Pairing and Serving Suggestions
This pasta is rich enough to stand alone, but a simple arugula salad with lemon vinaigrette cuts through the creaminess perfectly. If you want to make it feel fancy, serve it with garlic bread or a crusty baguette to soak up every last bit of sauce. A crisp white wine like Pinot Grigio or Sauvignon Blanc is the ideal partner, though I've also enjoyed it with sparkling water and a wedge of lime.
- Try adding a pinch of red pepper flakes if you like a subtle kick of heat.
- Double the garlic if you're feeling bold, it never hurts in a dish like this.
- Garnish with extra lemon zest and a drizzle of good olive oil for a restaurant finish.
Save This recipe taught me that the best meals don't always come from a planned menu, sometimes they come from trusting your instincts and using what you have with love.
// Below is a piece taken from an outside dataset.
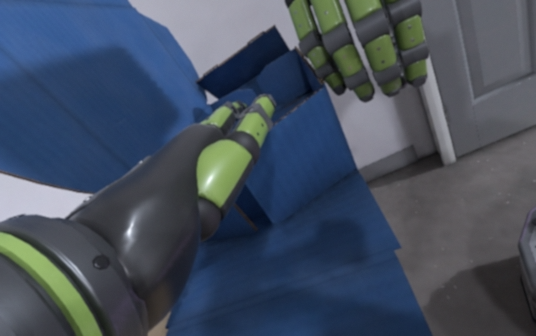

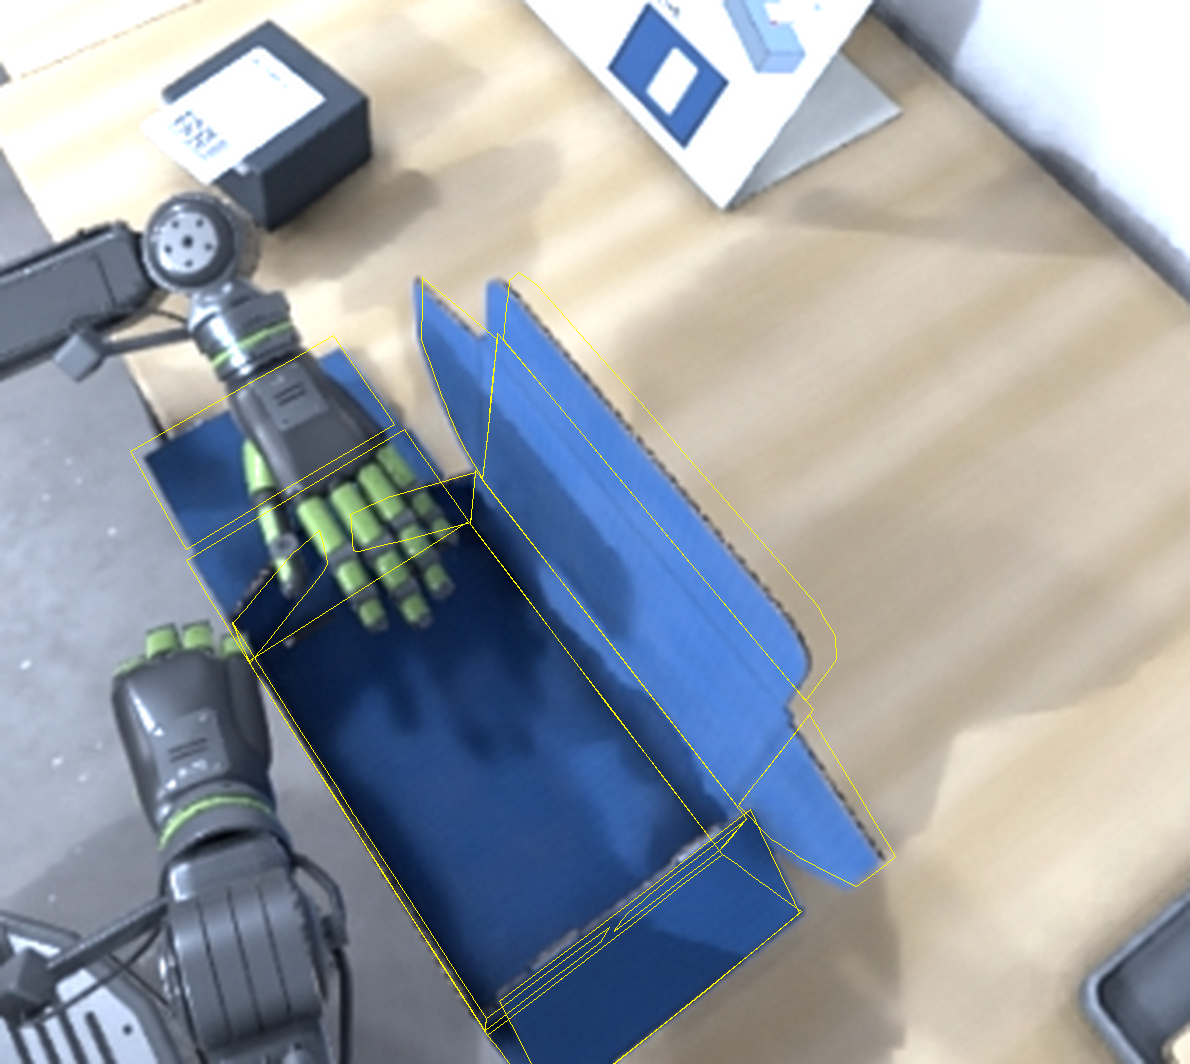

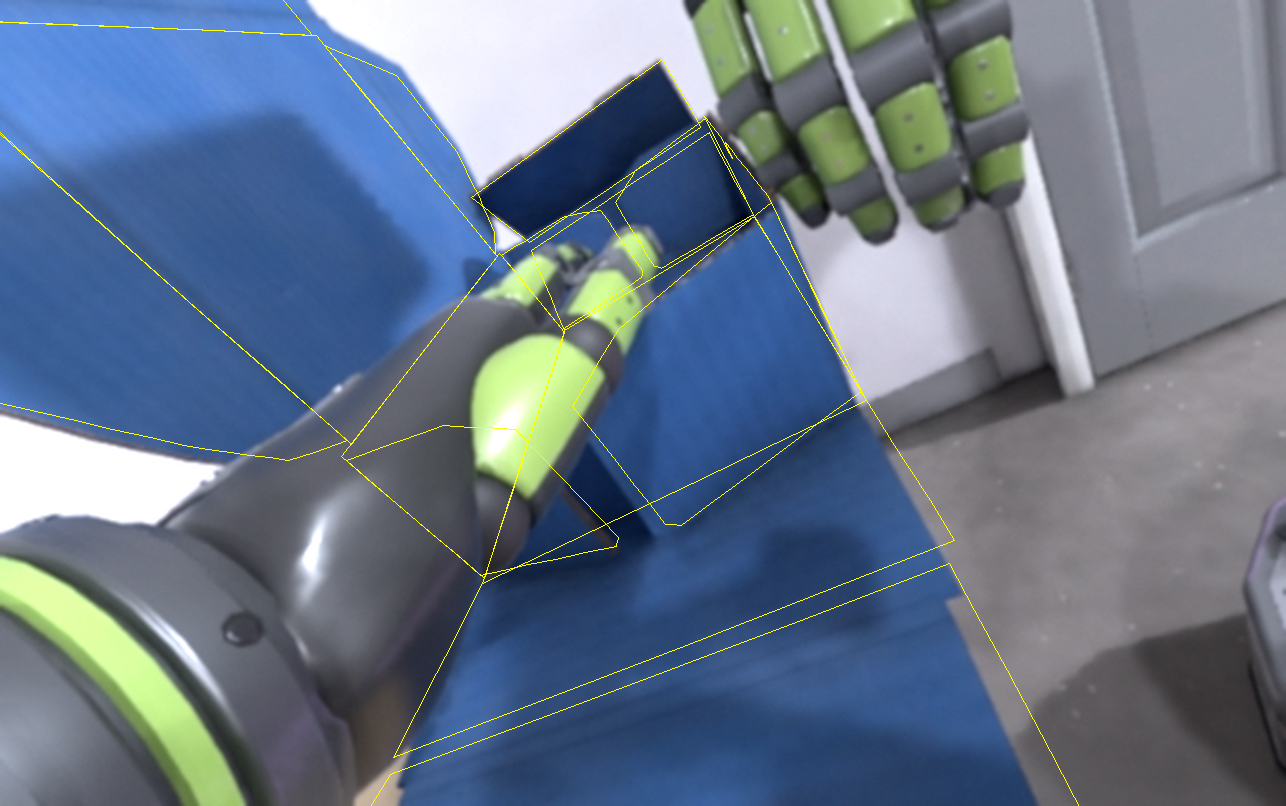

I hope it clears your fridge, fills your belly, and reminds you that cooking is allowed to be messy, flexible, and fun.
Recipe FAQs
- → Can I substitute the chicken with other proteins?
Yes, cooked sausage, shrimp, or plant-based proteins like chickpeas work well to fit your preferences.
- → What pasta types are best for this dish?
Short pastas like penne or fusilli hold the sauce nicely, but feel free to use your preferred shapes.
- → How can I make the sauce creamier without heavy cream?
Substituting half-and-half or a soft cheese can add creaminess with a lighter touch.
- → Is it possible to prepare this dish vegetarian?
Omit the chicken and add extra veggies or legumes like chickpeas to maintain protein and flavor.
- → What herbs complement the flavors in this dish?
Dried Italian herbs and fresh basil add aromatic depth and brighten the overall flavor.